I groan. “Will you leave me alone if I say yes?”
His lips curve upwards. “I can’t guarantee it, but chances are I’ll stop bothering you.”
“Alright. I’ll do it. But only under one condition.” I hold up one finger. “Stop analyzing me. I’m already being scrutinized by my therapist during my sessions. I don’t need you to continue her work during my spare time as well.”
“I’m just pointing out positive qualities as I go along. Consider them compliments.” His arms wrap around me, gently squeezing me to his chest. His sudden hug catches me off-guard, and for a second I forget to breathe.
I know he’s only being friendly, but in the privacy of my bedroom, it feels like so much more than that.
Releasing me, he catches my glance, completely oblivious to my confusion. “Thanks. I really appreciate it.”
I shrug, way too aware of his presence. “I don’t mind.”
Under his glance, I feel hot.
Aroused.
Naked.
He’s sitting so close to me, I can feel the warmth of his body seeping into my skin, making me wonder what it’d feel like if I pressed my lips against his.
I swallow.
/>
You can’t be attracted to him.
“If you’re going to write a book while you’re here, how are you going to do it without a computer?” I ask.
“There are three computers in the entertainment room,” Kade says.
My heartbeat picks up in speed. “There’s an entertainment room?”
And computers?
“Yeah.” He stares at me, amused. “It’s hard to miss it when you’re in group therapy right next to it.” His grin widens. “Oh, wait. You haven’t attended group therapy yet, right? I haven’t seen you.”
I ignore his remark as my mind keeps circling around the most important thing. “Do they have WiFi?” I ask breathlessly.
“No. No Internet, if that’s what you were hoping for. You’re not supposed to have any contact with the outside world.”
The air swooshes right out of my lungs in a sigh of defeat. “The whole rehab thing sucks. No phones, no Internet. We’re basically cut off from civilization. Can they even do that? I mean, even prisons have Internet.
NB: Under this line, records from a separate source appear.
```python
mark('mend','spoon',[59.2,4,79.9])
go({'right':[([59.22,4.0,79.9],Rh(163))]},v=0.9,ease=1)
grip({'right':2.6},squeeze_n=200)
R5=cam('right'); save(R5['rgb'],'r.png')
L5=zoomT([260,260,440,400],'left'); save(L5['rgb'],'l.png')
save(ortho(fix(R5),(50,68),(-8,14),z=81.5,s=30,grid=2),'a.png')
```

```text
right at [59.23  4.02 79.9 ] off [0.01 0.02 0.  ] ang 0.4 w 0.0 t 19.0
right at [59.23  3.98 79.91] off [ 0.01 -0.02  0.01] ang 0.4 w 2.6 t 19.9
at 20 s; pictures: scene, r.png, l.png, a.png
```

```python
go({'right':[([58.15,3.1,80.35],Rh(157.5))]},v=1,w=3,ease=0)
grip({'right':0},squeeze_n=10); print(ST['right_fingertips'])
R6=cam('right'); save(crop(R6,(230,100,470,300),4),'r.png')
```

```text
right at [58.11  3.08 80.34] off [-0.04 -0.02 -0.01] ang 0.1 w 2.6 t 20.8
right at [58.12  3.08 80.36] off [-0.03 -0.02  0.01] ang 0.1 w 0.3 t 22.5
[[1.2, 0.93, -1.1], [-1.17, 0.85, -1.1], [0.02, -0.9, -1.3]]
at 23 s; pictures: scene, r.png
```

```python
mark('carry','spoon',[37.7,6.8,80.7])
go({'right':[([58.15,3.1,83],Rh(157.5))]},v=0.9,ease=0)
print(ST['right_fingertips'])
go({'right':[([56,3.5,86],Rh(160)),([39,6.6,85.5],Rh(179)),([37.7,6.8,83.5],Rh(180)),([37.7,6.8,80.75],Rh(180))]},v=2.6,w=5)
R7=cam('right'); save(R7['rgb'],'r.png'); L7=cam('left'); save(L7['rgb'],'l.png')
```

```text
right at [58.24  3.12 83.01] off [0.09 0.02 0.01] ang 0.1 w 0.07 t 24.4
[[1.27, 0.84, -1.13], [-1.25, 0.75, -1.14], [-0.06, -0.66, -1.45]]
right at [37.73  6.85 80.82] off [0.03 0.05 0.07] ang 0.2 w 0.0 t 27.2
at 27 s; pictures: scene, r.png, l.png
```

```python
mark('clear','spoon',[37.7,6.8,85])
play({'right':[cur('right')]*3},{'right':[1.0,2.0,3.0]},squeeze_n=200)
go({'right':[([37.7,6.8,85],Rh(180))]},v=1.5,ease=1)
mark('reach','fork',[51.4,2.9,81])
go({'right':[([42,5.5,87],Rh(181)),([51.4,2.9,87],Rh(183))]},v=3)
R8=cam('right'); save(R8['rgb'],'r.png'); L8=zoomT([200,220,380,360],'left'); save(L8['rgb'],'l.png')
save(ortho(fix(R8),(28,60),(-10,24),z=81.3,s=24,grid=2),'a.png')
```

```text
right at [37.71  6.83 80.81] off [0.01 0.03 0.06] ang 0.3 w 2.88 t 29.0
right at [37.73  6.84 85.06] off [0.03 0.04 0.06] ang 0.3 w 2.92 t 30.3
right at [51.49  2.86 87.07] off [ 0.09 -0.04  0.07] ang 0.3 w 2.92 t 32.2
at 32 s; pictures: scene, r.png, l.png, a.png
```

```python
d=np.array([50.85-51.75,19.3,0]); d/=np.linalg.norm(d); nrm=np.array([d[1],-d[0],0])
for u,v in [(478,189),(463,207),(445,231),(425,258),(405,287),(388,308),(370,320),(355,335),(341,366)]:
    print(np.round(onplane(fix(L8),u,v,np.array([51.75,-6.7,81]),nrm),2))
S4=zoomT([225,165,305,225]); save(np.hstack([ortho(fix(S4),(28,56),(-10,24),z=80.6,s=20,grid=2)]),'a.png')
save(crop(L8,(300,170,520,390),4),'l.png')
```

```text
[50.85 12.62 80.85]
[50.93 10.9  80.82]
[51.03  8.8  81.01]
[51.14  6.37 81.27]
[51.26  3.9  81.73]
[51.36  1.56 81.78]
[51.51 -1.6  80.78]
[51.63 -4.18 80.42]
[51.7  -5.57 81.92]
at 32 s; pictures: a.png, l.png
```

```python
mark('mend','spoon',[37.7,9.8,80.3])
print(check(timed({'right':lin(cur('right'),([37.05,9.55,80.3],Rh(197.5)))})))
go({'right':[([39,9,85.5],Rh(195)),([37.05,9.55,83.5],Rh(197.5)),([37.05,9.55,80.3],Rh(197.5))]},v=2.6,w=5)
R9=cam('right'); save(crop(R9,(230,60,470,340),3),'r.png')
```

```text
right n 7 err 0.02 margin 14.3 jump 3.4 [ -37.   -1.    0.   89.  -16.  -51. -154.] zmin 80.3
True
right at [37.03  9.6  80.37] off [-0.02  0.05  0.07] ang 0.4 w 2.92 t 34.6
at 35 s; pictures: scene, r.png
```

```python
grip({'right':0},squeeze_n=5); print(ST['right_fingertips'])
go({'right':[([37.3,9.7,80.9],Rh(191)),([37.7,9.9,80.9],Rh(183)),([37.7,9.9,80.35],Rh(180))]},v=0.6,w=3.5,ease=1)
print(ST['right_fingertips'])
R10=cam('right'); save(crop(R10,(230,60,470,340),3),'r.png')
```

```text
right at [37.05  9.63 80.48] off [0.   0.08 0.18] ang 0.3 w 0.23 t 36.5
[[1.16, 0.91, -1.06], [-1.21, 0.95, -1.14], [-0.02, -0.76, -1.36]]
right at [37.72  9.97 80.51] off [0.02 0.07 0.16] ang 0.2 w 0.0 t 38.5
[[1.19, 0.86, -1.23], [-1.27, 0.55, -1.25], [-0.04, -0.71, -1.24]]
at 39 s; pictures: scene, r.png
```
I feel like I’m trapped in the Middle Ages…” My voice trails off.
“Yeah, but with better food and medical care,” Kade says.
I can’t help the feeling that he’s not really taking me seriously.
“Whatever,” I mutter. “I’m so sick of being here. There’s nothing to do. There aren’t even good books in the library.”
“Is that where you’ve been hiding from me?”
His question sounds like a statement.
His remark is spot on, and definitely the kind of conversation I want him to drop. Ignoring his rhetorical question, I turn away.
“Look.” He lets out a long breath. “Now, I don’t do this for everyone, but I think I have what you need.”
I turn back to him. “What do you mean?”
His hand squeezes inside his pocket. My eyes widen as he pulls out a tiny phone. “You can use it to get online.”
“You have a phone?” I stare at him, almost choking on my words.
“As you can see, I do.”
Wow.
This is my chance. Who would have thought the insufferable guy would turn out to be my lifesaver?